What is the difference between facial hair and head hair




















Amazingly, these type of curly hair is usually the kind of curl that goes straight when the hair is wet but goes back to being curly as it dries. Curly hair has clearly defined, springy curls and it tends to be easy to style. There are three subcategories for curly hair:. It manages to be reasonably coarse in texture but is also delicate and prone to damage by heat and Chemical product. It is safe to say Curly hair is soft in texture with strong, well-defined curls or should we use the fancier word; kinks.

Mor also, these of this type of curly hair has very tight curls, but they are less defined, delicate, and fragile. A beard hair is the massive collection of hair that grows on the chin, upper lip, cheeks and neck of humans and some non-human animals. However, women with hirsutism , a hormonal condition of excessive hairiness, may develop a beard.

Unlike the hair on our heads, facial hair is unique to men although some women also have the tendency towards growing facial hair. The hair on our head likewise the facial hair grows in three steps but the facial hair has a shorter growing phase which tends to be thicker and of a much more wiry texture compared to that of the head hair. Ultimate Grooming Bundles. Luxury Grooming Tool Kit.

Shop All Kits. Shop All Products. Gear Apparel Dad Hat Shirts. Scented Candle. Androgenic hair growth is dependent on the hormone testosterone — the more testosterone a guy has, the more facial hair he will grow. Ironically, testosterone is also responsible for some terminal hair follicles reverting over time to vellus follicles — hence middle-aged scalp baldness even in the presence of a full and manly beard!

The hair that guys grow naturally on their faces is a very different beast than what grows on the scalp, or elsewhere on the body, for that matter. Facial hair tends to be thicker, and of a much more wiry texture than that on the head.

The skin under the hair is also different. There may also be differences in the ability for the hair to tangle and look unruly. Scalp hair may be straight, yet beard hairs grow thicker and curly — and the reason for this all comes down to the shape of the follicles. Follicles on the face are much more sensitive to androgens like testosterone; these hormones make follicles twist and their resultant hairs become kinked.

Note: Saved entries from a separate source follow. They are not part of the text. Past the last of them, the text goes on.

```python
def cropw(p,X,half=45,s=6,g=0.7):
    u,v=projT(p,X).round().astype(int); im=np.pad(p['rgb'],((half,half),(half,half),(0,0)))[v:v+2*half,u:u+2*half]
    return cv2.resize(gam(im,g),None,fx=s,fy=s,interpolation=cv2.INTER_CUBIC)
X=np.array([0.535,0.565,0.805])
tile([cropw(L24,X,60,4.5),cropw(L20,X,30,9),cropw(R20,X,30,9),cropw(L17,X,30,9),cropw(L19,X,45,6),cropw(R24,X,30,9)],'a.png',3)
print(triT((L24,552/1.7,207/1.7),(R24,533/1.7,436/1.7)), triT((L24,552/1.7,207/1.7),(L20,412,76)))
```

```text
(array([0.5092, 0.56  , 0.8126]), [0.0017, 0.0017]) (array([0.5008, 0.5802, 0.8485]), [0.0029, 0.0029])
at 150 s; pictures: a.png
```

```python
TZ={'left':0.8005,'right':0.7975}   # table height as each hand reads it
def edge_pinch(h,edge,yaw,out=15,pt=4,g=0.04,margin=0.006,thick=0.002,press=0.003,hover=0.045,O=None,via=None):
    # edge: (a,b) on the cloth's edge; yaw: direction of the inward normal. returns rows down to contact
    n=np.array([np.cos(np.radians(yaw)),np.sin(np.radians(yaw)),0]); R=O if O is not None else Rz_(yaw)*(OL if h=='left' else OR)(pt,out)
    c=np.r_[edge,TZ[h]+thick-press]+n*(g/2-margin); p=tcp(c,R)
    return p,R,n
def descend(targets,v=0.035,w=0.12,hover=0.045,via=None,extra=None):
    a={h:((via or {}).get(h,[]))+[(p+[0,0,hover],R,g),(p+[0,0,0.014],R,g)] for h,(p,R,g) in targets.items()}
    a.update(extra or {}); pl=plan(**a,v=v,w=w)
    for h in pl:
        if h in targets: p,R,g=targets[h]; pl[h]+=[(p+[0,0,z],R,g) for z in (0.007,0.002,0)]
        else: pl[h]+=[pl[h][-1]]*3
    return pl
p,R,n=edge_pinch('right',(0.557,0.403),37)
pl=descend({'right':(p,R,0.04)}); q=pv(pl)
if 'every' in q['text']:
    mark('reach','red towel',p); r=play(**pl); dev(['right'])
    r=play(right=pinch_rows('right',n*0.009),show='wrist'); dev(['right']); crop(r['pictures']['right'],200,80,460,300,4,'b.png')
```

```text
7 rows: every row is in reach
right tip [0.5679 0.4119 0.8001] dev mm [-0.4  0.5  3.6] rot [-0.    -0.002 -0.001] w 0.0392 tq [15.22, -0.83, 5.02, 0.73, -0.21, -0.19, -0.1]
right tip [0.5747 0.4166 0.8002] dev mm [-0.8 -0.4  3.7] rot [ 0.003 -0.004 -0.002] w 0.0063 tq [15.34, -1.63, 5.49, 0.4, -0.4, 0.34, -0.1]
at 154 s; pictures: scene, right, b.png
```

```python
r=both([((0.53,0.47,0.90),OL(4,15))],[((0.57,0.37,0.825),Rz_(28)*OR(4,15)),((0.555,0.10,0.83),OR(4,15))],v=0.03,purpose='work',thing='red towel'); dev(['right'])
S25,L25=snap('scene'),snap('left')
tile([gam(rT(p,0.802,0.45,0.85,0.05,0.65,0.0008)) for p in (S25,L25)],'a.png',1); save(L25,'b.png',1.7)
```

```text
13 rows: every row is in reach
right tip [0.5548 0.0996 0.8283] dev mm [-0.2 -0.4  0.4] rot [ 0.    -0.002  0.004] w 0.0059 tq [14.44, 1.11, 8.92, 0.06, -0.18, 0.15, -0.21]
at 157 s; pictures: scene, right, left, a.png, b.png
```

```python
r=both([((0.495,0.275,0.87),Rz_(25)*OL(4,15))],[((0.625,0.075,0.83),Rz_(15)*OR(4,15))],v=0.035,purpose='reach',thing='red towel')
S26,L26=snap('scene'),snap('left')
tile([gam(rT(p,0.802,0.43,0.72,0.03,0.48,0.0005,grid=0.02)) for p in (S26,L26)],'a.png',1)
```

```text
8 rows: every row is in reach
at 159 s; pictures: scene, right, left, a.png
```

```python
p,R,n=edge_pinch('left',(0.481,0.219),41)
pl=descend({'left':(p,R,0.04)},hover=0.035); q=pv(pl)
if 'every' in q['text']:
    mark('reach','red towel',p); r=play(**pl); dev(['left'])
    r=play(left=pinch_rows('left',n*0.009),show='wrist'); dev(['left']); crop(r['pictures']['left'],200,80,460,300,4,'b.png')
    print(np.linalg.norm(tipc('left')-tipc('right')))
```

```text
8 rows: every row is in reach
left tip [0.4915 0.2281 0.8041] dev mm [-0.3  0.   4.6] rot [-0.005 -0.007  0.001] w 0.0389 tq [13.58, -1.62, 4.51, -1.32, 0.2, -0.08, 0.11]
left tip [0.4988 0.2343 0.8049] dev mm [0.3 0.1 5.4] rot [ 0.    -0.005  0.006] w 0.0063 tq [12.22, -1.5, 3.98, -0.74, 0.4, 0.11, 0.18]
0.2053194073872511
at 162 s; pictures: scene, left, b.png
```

This means that even the brush you use might need to be different, a stiff one for the beard and a softer one for the head. Beard hairs may grow in a completely different texture than scalp hair — and even in a different colour. A man may retain a full head of dark hair into middle age, yet his beard may grow completely grey.

What does it all mean? In a nutshell, your beard needs to be cared for differently than the scalp hair. There are really only two types of facial hair: beards and mustaches. Think about it like part of a Linnaean taxonomy of human traits that we just made up but totally makes sense, where facial hair is a family, beards and mustaches are each a genus, and their many varieties are individual species that could interbreed, as it were, to create hybrid subspecies like the duck-billed platypus of the facial hair family, the soul patch.

The Economist wrote about that very philia in a article about the growing trend of beardedness while reporting from the National Beard and Mustache Championship that was taking place in Brooklyn that year … obviously. If you are breathing right now, then you must be aware that the beards The Economist reported on were part of more than just a passing trend.

Facial hair grew more popular over the rest of the decade until it became a full-blown phenomenon of 21st-century maleness. It even had a cameo in the beginning of the novel coronavirus pandemic. Fourteen mustaches, twelve beards, nine beard-mustache hybrids, and a clean-shaven option.

But they have come up with a best evolutionary guess that makes a lot of sense, if you take a step back to see the forest for the trees—or the beard for the whiskers, as it were. As it turns out, facial hair is not a functional physical human trait in the way we thought it was for many years.

In fact, of all the physical features on the human body—including other kinds of hair—facial hair is the only one that is purely or primarily ornamental. Just take a look at what the rest of our hair does for us:.